It's eight songs with a full band and two songs with pretty much acoustic guitar only. I've always been an acoustic guitar player and I've pretty much continued to play acoustic guitar throughout all of the Sonic Youth periods. My material for Sonic Youth often started on acoustic guitar. What was refreshing about this was just to see all these songs sprout and actually kind of follow each other down this road and actually get completed. I've got millions of tapes of half-completed songs and for some reason, at this point, I had the energy to take them all the way through to the end.
Why do you think that is? Because with Sonic Youth you only had a couple songs per record, and this is the first time you've done an entire album's worth of song-oriented music.

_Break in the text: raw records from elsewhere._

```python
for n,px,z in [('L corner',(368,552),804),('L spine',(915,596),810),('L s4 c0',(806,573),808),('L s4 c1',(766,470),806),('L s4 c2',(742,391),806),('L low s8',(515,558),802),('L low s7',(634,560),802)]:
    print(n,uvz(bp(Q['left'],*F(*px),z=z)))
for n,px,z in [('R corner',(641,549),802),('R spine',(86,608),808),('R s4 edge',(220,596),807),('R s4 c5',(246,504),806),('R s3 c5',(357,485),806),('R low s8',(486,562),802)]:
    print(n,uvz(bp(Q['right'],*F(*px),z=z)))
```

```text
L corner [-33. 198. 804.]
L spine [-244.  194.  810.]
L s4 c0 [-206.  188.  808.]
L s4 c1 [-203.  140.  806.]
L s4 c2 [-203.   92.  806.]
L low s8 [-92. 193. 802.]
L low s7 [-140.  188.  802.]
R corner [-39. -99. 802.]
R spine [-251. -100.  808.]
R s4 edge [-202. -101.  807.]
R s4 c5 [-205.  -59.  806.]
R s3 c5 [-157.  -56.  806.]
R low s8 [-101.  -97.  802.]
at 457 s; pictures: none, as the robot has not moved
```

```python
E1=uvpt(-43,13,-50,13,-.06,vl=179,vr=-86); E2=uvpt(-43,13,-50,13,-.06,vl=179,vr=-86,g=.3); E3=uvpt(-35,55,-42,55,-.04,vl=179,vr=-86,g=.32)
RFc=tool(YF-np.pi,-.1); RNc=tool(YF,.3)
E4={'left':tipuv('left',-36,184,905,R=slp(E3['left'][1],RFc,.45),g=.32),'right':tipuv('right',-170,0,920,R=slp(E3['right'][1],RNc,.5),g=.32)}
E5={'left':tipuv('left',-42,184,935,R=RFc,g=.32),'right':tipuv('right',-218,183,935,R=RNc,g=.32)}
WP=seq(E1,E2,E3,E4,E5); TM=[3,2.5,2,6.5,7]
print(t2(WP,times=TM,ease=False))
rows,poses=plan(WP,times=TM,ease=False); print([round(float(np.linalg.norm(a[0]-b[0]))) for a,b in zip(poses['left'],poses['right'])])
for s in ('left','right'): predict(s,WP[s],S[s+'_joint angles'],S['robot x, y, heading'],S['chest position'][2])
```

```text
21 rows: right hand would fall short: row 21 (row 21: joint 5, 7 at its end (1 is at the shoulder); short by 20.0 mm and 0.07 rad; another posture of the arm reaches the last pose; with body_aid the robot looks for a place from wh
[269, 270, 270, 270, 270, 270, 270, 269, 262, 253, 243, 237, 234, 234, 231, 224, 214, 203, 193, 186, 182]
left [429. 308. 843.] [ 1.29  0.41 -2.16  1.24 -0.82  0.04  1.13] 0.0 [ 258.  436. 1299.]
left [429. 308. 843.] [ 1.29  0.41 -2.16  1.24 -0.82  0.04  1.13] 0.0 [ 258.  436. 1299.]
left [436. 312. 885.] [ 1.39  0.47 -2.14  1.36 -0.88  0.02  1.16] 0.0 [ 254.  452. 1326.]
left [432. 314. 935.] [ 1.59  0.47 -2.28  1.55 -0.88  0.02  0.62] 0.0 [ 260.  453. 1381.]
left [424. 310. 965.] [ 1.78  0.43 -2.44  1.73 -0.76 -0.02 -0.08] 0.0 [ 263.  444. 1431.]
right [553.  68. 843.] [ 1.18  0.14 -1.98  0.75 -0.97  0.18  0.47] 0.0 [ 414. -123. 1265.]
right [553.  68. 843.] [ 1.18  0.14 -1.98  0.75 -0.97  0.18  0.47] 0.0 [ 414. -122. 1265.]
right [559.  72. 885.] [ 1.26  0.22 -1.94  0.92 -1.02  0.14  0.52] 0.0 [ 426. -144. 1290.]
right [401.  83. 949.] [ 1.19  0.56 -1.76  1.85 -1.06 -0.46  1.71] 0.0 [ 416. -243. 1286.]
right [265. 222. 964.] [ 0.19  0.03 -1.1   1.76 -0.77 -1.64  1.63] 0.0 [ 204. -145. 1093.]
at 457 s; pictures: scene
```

Over the last couple years Sonic Youth has slowed down markedly, just because we've all been working on our own projects and I guess I was just starting to feel a little bit antsy or something. These songs started to come out and Sonic Youth wasn't really working – we worked on this film soundtrack, and I guess I should say this is all before everything that's been going on with Thurston and Kim came to light, really. We'd been in a period of agreed slowdown for a couple years where we were all working on independent projects, whether it be art or writing or other music projects, and they just started popping out with no other avenue, no other music was really happening of that kind. I was doing a lot of improvised music but I wasn't really doing any song-based music and these songs just started to come out. It seemed like the right time to give in to them.

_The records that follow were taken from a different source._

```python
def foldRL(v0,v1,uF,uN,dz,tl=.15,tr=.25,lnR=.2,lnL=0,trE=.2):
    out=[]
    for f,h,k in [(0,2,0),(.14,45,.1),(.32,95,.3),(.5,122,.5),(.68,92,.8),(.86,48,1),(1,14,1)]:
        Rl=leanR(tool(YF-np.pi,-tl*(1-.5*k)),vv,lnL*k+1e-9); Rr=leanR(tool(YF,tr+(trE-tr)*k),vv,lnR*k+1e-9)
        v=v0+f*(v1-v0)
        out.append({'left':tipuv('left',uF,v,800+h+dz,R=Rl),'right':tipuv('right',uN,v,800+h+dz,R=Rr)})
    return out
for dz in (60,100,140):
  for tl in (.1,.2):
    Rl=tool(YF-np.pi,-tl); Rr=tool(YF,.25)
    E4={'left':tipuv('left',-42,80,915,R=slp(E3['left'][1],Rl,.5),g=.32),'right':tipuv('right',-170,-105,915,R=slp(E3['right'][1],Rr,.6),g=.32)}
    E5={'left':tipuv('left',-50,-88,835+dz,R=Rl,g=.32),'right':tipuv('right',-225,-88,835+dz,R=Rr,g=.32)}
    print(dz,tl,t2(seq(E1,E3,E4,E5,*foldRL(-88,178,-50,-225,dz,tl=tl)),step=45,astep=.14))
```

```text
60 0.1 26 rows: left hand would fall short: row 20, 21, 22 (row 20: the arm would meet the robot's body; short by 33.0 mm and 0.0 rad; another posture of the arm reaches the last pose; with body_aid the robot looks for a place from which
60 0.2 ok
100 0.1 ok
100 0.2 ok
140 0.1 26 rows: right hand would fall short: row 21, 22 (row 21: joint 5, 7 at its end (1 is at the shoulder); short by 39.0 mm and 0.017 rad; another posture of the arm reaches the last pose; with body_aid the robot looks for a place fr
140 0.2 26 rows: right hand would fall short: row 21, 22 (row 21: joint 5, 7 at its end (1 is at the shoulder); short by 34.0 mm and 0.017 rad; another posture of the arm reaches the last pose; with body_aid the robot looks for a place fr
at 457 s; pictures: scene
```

How does your songwriting process with Sonic Youth differ from how you made this record?
Sonic Youth has a very democratic process for the most part. It almost doesn't matter who brings in an initial idea, everything gets worked over by the band, and kind of co-written by everyone in the end because everyone's ideas get contributed to it. And I think that we would all agree that when we make Sonic Youth music it has a very particular character and it's unlike anything any of us do on our own and that's partly because of the way it's created, which is literally that, everyone is involved in the writing process, everyone's contributing ideas and everyone's got the ability to say, "No, that part's not right, we've got to change it and do it like this", you know, or whatever it is. So that's the main difference. On a project like this, I'm pretty much making all of the decisions and calling most of the shots which is not to say that there is not an incredible amount of input from a lot of different musicians.
Why have you always had the least number of vocal tracks, out of the three singers in Sonic Youth?

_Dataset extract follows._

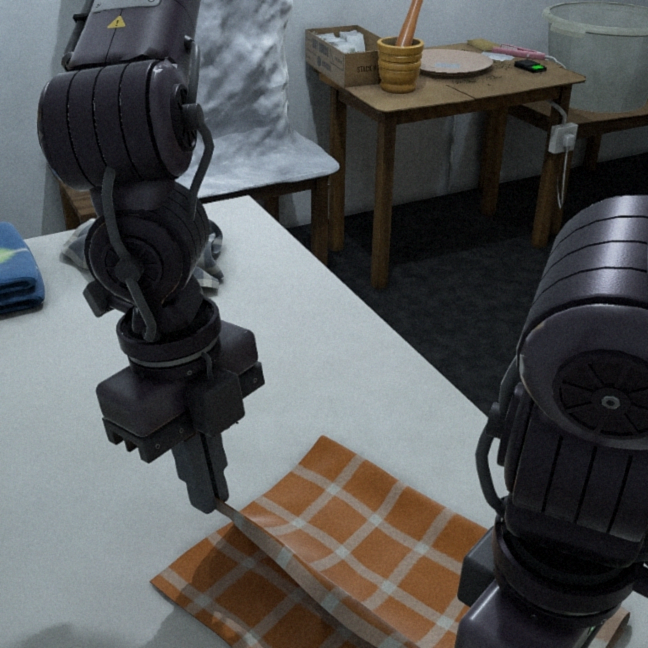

I don't know, it's kind of always been the case. I guess from the beginning Thurston and Kim were the dominant singers in the band and although I was singing in bands previously, I guess I mainly deferred to them a lot in terms of who was singing the bulk of the songs. I think to some degree it was Thurston's initial concept of the band and I really just deferred to the two of them as somehow stronger singers in a way, or just more dominant singers.
You just came back from a tour of South America with Sonic Youth and as you said, Kim and Thurston just recently broke up. How did that affect that tour? Was it something that had been going on for a while, or was this a sudden thing for you?
Well, it's not as sudden for me as it's been in terms of the press and what not. Actually, the tour went really well. It really didn't affect it all that much. It was a pretty good tour overall. I mean, there was a little bit of tiptoeing around and some different situations with the traveling– you know, they're not sharing a room anymore or anything like that. I would say in general the shows went really well. It kind of remains to be seen at this point what happens to the future. I think they are certainly the last shows for a while and I guess I'd just leave it at that.
Are you optimistic about the future of the band?
I'm feeling optimistic about the future no matter what happens at this point. I mean, every band runs its course. We've been together way longer than any of us ever imagined would happen and it's been for the most part an incredibly pleasurable ride. There's still a lot of stuff we're going to continue to do. There's tons and tons of archival projects and things like that that are still going on, so there are so many ways in which we are tied to each other for the future both musically and in other ways. I'm just happy right now to let the future take its course and I guess I'm kind of thankful that I've got this other project that kind of came about on its own. It wasn't kind of like, well, "Oh the band is ending for a while and I've got to figure out what to do." It kind of naturally happened in the course of things so that was a nice way for that to come about.  I played my first show the day after Kim and Thurston announced [their separation.] That was completely weird.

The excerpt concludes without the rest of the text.